TRIBUNNEWS.COM, JAKARTA – Guru Besar Hukum Pidana Universitas Al-Azhar Jakarta Suferji Ahmad meminta majelis hakim independen Mahkamah Agung (MA) mempertimbangkan uji materi yang diajukan mantan Bupati Tana Bumbo Mardani (PK). untuk memutuskan. Maming.
Menurut dia, putusan KPK terhadap penjatuhan pidana korupsi perizinan pertambangan (IUP) harus berdasarkan bukti
“Hakim memutuskan suatu perkara berdasarkan bukti, bukan campur tangan.” “Harus begitu,” kata Superji dalam keterangannya, Jumat (9/6/2024).
Superji menyebut MA bisa saja melanggar hukum jika memutus PK berdasarkan campur tangan.
Superji menambahkan, putusan MA akan menimbulkan ketidakadilan jika memutuskan PK atas dasar campur tangan dan “serak”.

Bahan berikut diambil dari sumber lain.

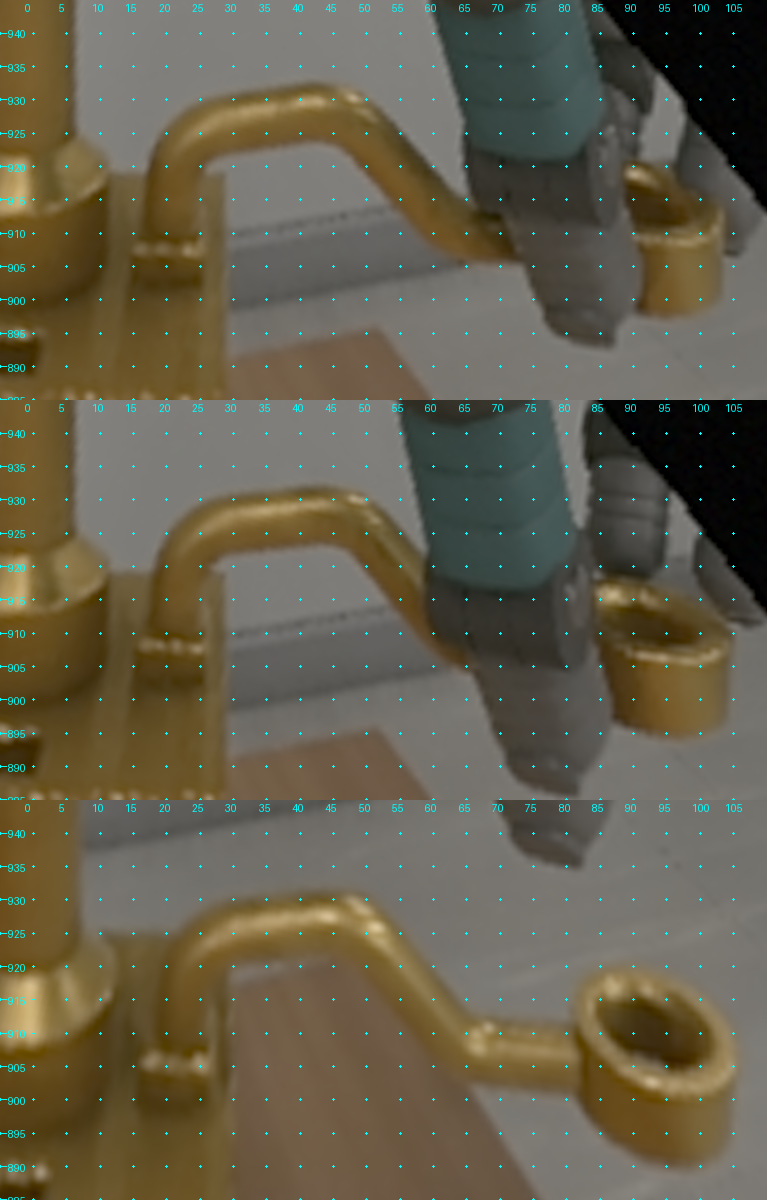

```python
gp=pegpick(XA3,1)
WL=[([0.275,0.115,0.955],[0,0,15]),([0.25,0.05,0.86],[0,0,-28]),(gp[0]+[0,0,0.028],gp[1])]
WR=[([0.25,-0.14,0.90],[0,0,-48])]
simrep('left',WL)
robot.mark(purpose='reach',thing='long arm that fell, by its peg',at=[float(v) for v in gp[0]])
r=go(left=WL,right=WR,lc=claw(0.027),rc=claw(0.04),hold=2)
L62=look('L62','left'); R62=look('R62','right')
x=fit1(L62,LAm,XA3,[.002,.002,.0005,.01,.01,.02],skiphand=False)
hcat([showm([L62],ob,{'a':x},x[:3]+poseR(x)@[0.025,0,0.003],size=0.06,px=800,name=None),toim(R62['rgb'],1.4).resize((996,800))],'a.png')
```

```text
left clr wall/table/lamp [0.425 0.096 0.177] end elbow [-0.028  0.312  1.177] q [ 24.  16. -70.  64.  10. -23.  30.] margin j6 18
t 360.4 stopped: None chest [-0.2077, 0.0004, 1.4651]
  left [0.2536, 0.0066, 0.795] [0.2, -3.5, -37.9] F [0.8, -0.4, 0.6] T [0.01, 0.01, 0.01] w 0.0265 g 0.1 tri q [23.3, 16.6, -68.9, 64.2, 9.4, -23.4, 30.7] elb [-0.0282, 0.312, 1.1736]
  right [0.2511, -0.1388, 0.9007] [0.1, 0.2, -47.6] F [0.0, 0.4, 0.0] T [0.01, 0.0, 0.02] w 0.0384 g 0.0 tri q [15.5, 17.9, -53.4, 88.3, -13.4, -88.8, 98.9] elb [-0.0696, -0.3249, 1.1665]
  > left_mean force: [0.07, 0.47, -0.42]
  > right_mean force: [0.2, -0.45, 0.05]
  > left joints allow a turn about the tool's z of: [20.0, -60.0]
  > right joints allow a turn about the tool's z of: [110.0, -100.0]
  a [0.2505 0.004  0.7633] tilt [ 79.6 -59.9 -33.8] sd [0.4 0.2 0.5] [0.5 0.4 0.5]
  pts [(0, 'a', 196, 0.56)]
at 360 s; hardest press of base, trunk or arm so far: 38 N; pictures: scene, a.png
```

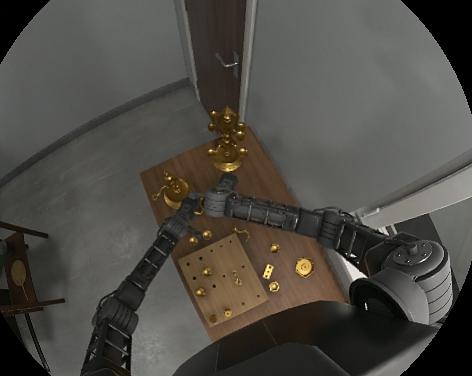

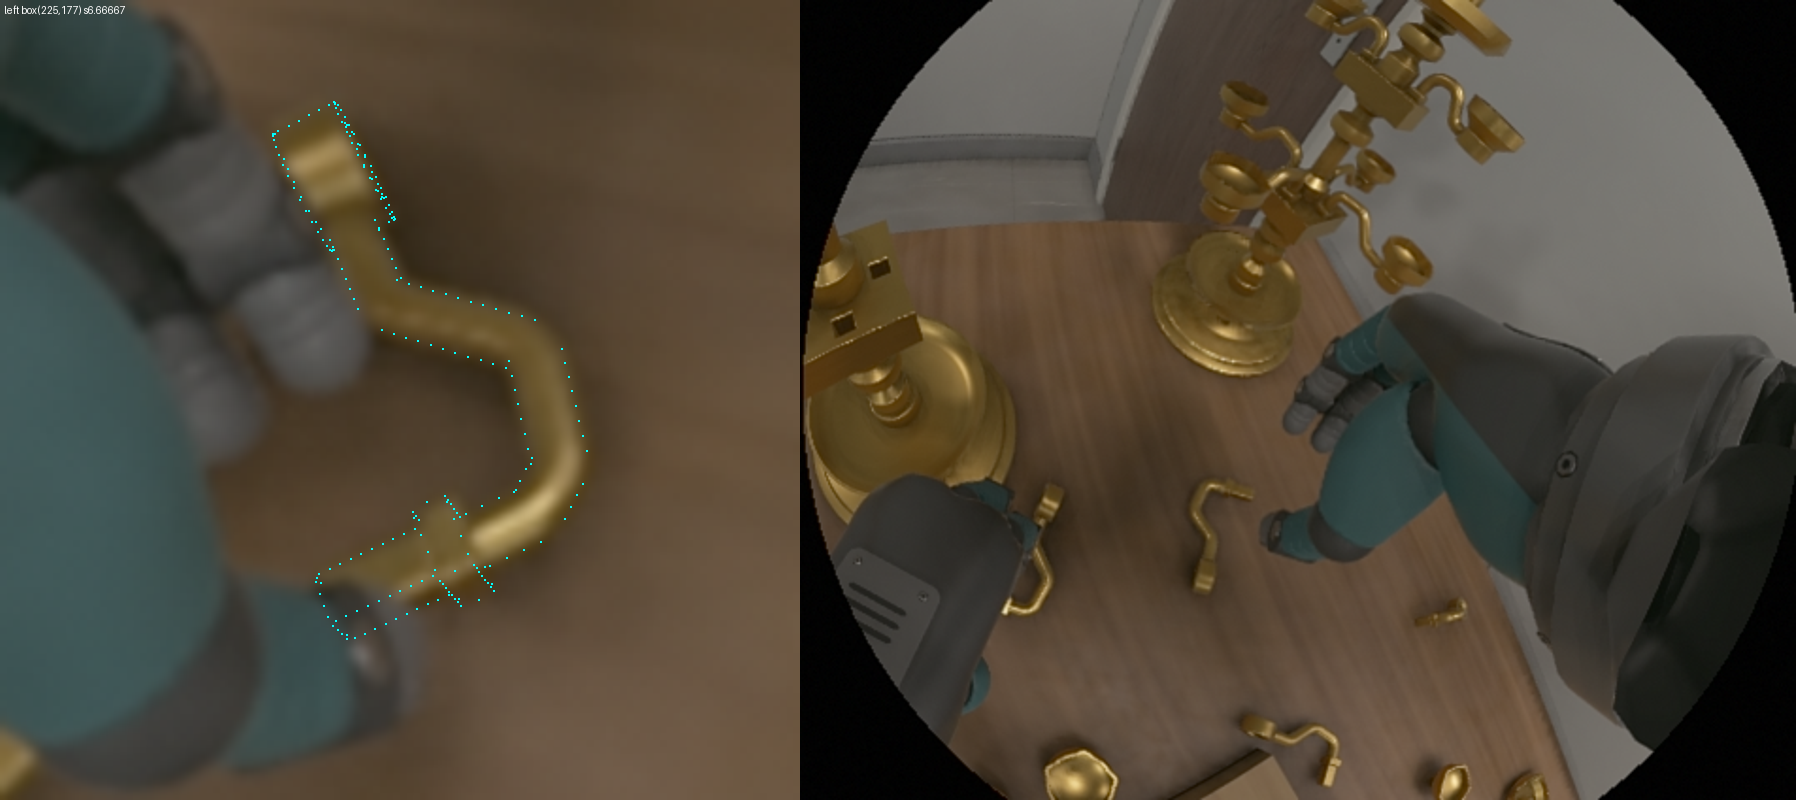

“Iya melanggar hukum (putusan juri berdasarkan intervensi, Red) dan menimbulkan ketidakadilan,” imbuhnya.
Pemberontak e. Maming sendiri awalnya divonis sepuluh tahun penjara pada 10 Februari 2023 oleh majelis hakim Pengadilan Tipikor Banjaramasin terkait kasus suap terkait pengalihan izin transaksi pertambangan (IUP) saat masih menjabat Bupati Tanahbumbu.
Selain itu, Majelis Hakim yang diketuai oleh Heru Kuntjoro juga menjatuhkan hukuman denda sebesar Rp 500 miliar dengan perintah jika tidak dibayar maka denda tersebut akan diubah menjadi pidana kurungan selama empat bulan.
Selain itu, terdakwa Mardani H. Maming juga diperintahkan membayar ganti rugi sebesar RAF 110.601.731.752 (RAF 110,6 miliar).
Jika Anda tidak membayar dalam waktu satu bulan setelah keputusan pengadilan menjadi final, properti tersebut akan dilelang untuk menutupi kompensasi. Jika terdakwa tidak mempunyai cukup harta untuk membayar uang penukaran, maka akan dipidana dua tahun penjara.
Tak terima dengan putusan tersebut, Mardani mengajukan banding dan JPU KPK tak mau kalah karena juga mengajukan banding ke PT Banjarmasin.
Oleh PT Banjarmasin, hukuman Mardani justru ditingkatkan menjadi 12 tahun penjara dan denda Rp500 juta oleh PT Banjarmasin melalui Keputusan Nomor 3/PID.SUS-TPK/2023/PT BJM.
Mardani mengajukan banding melalui kuasa hukumnya dan Mahkamah Agung menolak keputusannya.
Mardani dan kuasa hukumnya masih belum puas dengan keputusan tersebut dan rupanya mengajukan PK.
Permohonan PK diajukan karena pemohon menilai keputusan juri mengandung kesalahan dan inkonsistensi.
Jaksa Komisi Pemberantasan Korupsi, Grafis Leoserta, sebelumnya telah meminta Mahkamah Agung (MA) membubarkan PK tersebut.
“Kami berkesimpulan tidak ada satupun alasan yang dapat menjadi dasar untuk menyimpulkan bahwa keputusan hakim adalah sebuah kesalahan. Baik keputusan panel pertama, banding, maupun hukuman mati, kata Graphic beberapa waktu lalu seperti dikutip Banjarmasin Post.